Sintiéndome sofocado, abrí los ojos, pero mi visión seguía siendo borrosa. Desesperado por respirar, me levanté y me alejé en busca de aire fresco, que me ayudó a aliviar la sensación de ardor en la cara. Para evitar que el sudor volviera a entrar en mis ojos, me limpié la cara repetidamente. Cuando me reuní con mi colega, le pedí que me llevara a urgencias. Después de que los médicos me evaluaran y trataran, volví a casa pasada la medianoche, pero la cara me seguía ardiendo.
En cuanto llegué a casa, me di un baño sin darme cuenta de cómo el gas pimienta infundía todo mi cuerpo. Cuando el agua tocó mi piel, un intenso ardor recorrió mi espalda, haciendo que mis manos se encendieran. Sentí como si alguien me hubiera echado agua hirviendo. Al cabo de unas horas, mi cuerpo empezó a sentir cierto alivio. Sin embargo, luché por bajar la adrenalina.
Mi mente se llenó de imágenes vívidas de los duros acontecimientos del 28 de agosto de 2024. Aún podía oír los testimonios, gritos, explosiones, llantos y demandas resonando en mis oídos.
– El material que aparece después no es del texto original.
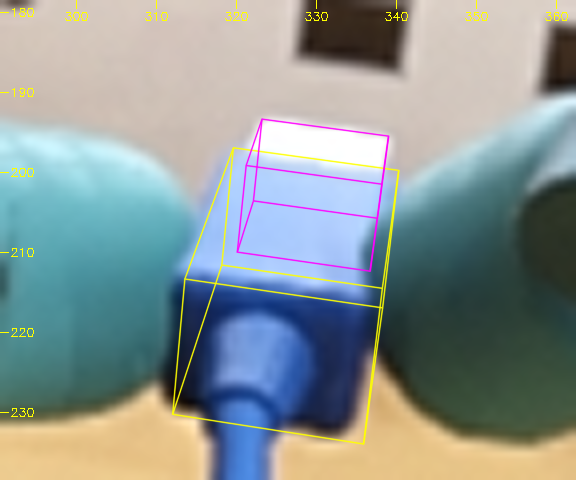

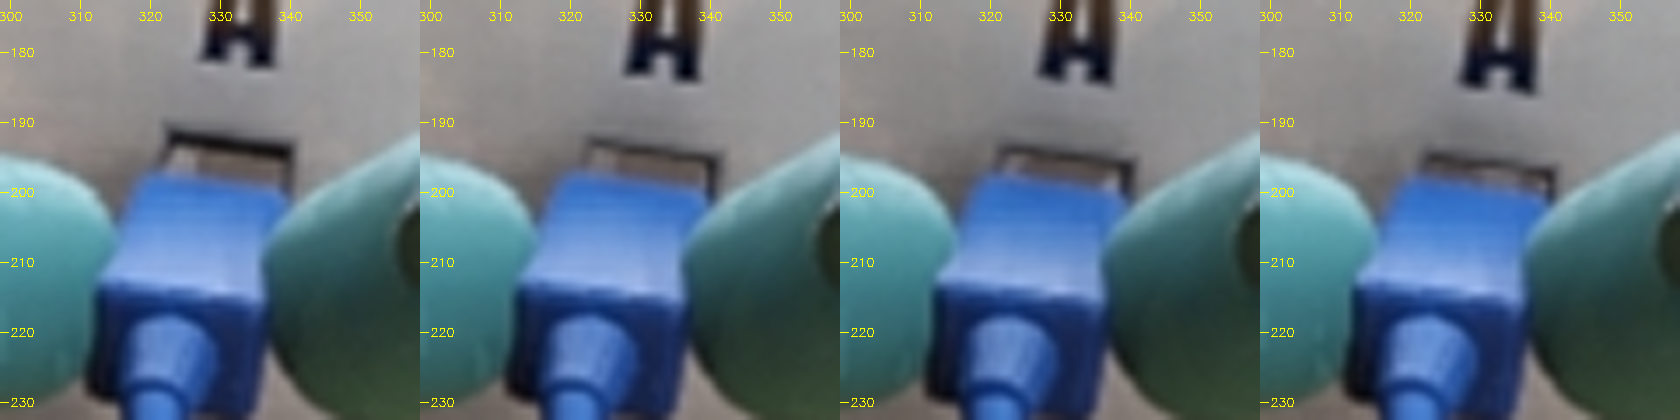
Los rostros, los enfrentamientos con la policía y la absurda represión contra personas indefensas se negaban a abandonar mi memoria. Además, las inquietantes reivindicaciones de los manifestantes, que se identificaban a sí mismos como víctimas de un genocidio silencioso, persistían en mis pensamientos.
Paradójicamente, los jubilados encabezan uno de los pocos sectores que protestan cada vez con más fuerza. A lo largo de mis años en esta profesión, cubrí innumerables marchas. Enfrenté gases, balas de goma y piedras, y fui testigo de las peores injusticias. Aunque mi trabajo a veces me pone en riesgo, seguiré detrás de mi cámara, mostrando al mundo lo que sucede.